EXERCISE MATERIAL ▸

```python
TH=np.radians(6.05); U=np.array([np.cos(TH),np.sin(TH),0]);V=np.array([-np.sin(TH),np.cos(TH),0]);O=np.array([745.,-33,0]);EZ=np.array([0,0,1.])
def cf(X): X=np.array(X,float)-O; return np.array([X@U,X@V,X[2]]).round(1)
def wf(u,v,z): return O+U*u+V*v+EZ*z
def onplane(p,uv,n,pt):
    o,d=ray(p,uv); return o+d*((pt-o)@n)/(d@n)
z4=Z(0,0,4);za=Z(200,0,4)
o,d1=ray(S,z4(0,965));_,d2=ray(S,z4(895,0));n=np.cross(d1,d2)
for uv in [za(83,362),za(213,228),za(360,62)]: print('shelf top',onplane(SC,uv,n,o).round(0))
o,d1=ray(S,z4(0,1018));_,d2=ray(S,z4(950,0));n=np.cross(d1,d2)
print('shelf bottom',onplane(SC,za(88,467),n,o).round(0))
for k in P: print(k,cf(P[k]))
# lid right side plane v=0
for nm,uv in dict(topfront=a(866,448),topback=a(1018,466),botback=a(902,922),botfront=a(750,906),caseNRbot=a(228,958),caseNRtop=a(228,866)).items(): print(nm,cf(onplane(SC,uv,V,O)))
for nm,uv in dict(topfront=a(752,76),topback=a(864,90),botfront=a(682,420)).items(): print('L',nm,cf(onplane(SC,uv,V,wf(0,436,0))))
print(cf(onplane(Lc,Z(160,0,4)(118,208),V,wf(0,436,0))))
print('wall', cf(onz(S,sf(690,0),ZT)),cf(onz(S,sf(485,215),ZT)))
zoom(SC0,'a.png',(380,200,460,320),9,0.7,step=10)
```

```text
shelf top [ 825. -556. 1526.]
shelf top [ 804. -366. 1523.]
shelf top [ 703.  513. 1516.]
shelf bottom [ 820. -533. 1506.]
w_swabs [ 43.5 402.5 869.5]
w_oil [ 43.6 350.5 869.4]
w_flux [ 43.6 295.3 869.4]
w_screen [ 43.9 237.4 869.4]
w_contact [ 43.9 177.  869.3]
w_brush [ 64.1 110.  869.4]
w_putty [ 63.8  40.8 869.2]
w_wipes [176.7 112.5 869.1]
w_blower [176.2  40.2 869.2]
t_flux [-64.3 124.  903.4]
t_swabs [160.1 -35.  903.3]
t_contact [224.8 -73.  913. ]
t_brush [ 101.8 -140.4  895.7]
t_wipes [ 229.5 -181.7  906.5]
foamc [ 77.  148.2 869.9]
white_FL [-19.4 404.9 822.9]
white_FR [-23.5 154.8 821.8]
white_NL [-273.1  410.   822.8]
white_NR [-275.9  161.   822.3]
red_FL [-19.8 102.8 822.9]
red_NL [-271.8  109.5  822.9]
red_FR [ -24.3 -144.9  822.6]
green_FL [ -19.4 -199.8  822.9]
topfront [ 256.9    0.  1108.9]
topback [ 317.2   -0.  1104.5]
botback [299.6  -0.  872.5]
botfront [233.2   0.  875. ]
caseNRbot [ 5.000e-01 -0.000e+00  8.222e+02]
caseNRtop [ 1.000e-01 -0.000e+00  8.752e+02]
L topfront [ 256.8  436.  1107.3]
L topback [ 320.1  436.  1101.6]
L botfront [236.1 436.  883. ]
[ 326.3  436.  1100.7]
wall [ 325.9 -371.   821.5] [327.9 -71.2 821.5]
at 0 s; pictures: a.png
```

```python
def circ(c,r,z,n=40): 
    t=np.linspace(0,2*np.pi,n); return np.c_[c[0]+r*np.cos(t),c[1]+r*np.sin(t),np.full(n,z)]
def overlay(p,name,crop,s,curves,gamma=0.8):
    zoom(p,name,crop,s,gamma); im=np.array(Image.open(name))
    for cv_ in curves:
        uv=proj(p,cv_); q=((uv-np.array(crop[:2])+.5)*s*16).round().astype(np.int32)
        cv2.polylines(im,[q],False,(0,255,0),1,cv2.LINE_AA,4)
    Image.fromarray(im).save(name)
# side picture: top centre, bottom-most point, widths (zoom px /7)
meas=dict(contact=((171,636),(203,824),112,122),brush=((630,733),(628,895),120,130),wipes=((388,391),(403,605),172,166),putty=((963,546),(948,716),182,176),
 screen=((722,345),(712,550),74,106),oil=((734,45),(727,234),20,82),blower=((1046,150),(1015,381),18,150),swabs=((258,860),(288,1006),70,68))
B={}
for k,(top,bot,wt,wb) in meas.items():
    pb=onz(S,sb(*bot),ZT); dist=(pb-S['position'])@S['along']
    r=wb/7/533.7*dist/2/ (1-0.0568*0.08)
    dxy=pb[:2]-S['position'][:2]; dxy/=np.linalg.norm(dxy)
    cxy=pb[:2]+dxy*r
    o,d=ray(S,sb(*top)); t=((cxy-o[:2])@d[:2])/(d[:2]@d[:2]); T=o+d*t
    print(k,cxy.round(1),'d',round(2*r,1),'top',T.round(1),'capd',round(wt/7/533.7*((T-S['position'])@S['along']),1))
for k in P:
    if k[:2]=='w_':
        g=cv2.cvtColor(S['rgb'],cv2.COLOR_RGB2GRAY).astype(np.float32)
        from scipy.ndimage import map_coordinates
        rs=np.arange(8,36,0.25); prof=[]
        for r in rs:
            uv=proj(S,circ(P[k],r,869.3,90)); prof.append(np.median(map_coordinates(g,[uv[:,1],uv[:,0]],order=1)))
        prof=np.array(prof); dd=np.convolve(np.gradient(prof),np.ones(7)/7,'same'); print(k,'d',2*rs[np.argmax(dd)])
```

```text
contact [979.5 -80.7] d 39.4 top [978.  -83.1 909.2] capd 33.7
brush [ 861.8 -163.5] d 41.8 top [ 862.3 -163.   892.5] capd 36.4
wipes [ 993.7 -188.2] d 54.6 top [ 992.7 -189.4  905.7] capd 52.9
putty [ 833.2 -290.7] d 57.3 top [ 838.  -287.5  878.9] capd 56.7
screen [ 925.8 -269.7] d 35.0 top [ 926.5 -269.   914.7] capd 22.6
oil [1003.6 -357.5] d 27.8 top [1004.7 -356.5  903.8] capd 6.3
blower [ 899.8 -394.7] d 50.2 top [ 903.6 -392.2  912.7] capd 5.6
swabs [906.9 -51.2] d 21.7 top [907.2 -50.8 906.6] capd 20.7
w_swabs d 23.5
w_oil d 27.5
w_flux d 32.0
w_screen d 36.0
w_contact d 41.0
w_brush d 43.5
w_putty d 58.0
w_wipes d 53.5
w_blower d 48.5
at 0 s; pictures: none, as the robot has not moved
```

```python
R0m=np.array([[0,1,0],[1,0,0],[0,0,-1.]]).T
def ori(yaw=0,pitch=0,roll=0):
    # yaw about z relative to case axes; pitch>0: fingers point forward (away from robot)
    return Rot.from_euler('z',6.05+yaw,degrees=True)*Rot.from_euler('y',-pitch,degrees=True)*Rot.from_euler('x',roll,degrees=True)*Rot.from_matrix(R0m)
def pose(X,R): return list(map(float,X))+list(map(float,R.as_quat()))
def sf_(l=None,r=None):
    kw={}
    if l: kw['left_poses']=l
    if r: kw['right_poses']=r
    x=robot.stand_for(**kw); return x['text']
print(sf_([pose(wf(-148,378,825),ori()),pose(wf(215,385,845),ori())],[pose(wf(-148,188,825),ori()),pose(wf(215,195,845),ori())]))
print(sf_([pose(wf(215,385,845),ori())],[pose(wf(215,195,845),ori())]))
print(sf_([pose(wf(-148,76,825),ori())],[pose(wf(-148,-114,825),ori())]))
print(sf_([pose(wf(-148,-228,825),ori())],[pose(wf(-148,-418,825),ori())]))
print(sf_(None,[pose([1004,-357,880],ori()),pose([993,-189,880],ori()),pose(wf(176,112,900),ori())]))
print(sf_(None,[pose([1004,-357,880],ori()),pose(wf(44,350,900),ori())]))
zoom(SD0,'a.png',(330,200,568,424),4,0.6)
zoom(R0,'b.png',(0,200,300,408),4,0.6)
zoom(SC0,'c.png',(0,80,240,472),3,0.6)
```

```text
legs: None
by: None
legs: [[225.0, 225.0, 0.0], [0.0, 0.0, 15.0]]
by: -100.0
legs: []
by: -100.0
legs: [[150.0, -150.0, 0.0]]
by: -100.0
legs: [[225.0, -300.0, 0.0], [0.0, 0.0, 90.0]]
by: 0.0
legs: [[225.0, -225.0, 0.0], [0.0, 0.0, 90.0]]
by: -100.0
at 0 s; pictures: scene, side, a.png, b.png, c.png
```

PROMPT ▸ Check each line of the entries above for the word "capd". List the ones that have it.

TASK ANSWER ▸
    print(k,cxy.round(1),'d',round(2*r,1),'top',T.round(1),'capd',round(wt/7/533.7*((T-S['position'])@S['along']),1))
contact [979.5 -80.7] d 39.4 top [978.  -83.1 909.2] capd 33.7
brush [ 861.8 -163.5] d 41.8 top [ 862.3 -163.   892.5] capd 36.4
wipes [ 993.7 -188.2] d 54.6 top [ 992.7 -189.4  905.7] capd 52.9
putty [ 833.2 -290.7] d 57.3 top [ 838.  -287.5  878.9] capd 56.7
screen [ 925.8 -269.7] d 35.0 top [ 926.5 -269.   914.7] capd 22.6
oil [1003.6 -357.5] d 27.8 top [1004.7 -356.5  903.8] capd 6.3
blower [ 899.8 -394.7] d 50.2 top [ 903.6 -392.2  912.7] capd 5.6
swabs [906.9 -51.2] d 21.7 top [907.2 -50.8 906.6] capd 20.7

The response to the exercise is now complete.